I completely believe Johnson was over the line and his speeding penalty was warranted.
But Johnson is still absolutely correct.
While I’m not making allegations in any way that NASCAR somehow manipulates these times or challenging the integrity of the sport, why not eliminate any doubt by making this information public?
From a fan’s perspective it’s another way to raise the sport’s credibility by making this process transparent. No cloak and dagger, no behind the curtain conferences, no hiccups in the execution. Post the number and if it exceeds what’s been established as the limit bang – penalty assessed.
In this age of technology there’s no doubt in my mind this can be done. And in this age of fans salivating for every piece of information and data they can get their hands on, the move would be a total win-win for NASCAR.

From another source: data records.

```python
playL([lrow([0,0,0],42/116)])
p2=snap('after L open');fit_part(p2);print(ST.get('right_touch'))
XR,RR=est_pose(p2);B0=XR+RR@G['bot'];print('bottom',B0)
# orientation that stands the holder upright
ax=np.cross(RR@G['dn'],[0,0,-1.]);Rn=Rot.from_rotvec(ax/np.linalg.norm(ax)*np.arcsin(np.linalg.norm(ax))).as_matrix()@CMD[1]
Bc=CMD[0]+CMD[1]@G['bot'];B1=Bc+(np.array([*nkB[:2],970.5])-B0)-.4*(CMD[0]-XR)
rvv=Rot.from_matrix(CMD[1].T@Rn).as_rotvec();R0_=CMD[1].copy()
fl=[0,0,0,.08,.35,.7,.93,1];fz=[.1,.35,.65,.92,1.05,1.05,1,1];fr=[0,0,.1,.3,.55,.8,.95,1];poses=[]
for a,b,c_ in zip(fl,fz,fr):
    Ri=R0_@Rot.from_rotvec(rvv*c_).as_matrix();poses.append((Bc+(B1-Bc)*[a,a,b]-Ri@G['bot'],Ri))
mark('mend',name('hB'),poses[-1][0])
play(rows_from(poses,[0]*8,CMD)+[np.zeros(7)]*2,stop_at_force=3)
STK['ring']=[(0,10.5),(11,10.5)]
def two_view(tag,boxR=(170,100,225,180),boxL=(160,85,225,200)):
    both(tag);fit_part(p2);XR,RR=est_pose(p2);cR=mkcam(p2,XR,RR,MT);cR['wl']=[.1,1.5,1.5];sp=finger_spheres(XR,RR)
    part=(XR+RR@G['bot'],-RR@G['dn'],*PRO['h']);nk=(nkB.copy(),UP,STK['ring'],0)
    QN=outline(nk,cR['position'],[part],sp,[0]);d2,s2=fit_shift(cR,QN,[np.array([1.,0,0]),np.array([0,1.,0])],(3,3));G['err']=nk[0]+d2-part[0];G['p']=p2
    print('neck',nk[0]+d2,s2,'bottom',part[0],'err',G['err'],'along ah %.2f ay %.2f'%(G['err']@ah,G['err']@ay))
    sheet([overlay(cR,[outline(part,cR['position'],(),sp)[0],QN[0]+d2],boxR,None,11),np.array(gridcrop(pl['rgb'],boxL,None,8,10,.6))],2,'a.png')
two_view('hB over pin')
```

I love watching a baseball game and knowing the pitch count of the guy on the mound. Or following rebounds and assists in real time during a basketball game. Numbers enhance any sport’s enjoyment factor and in NASCAR’s case it would cement home it’s credibility at the same time.
There’s an argument that by broadcasting these speeds it provides an unfair advantage to other teams and disrupts competitiveness. I don’t buy that from a sanctioning body that has always preached about an open garage. Or one that allows teams to openly “eaves drop” on other team’s radio communications via scanner.
NASCAR has grown by leaps and bounds in recent years by opening itself up to fans and allowing the sport to grow simply by providing more access. It’s time the next step is taken and the mystery of pit road speeding to disappear.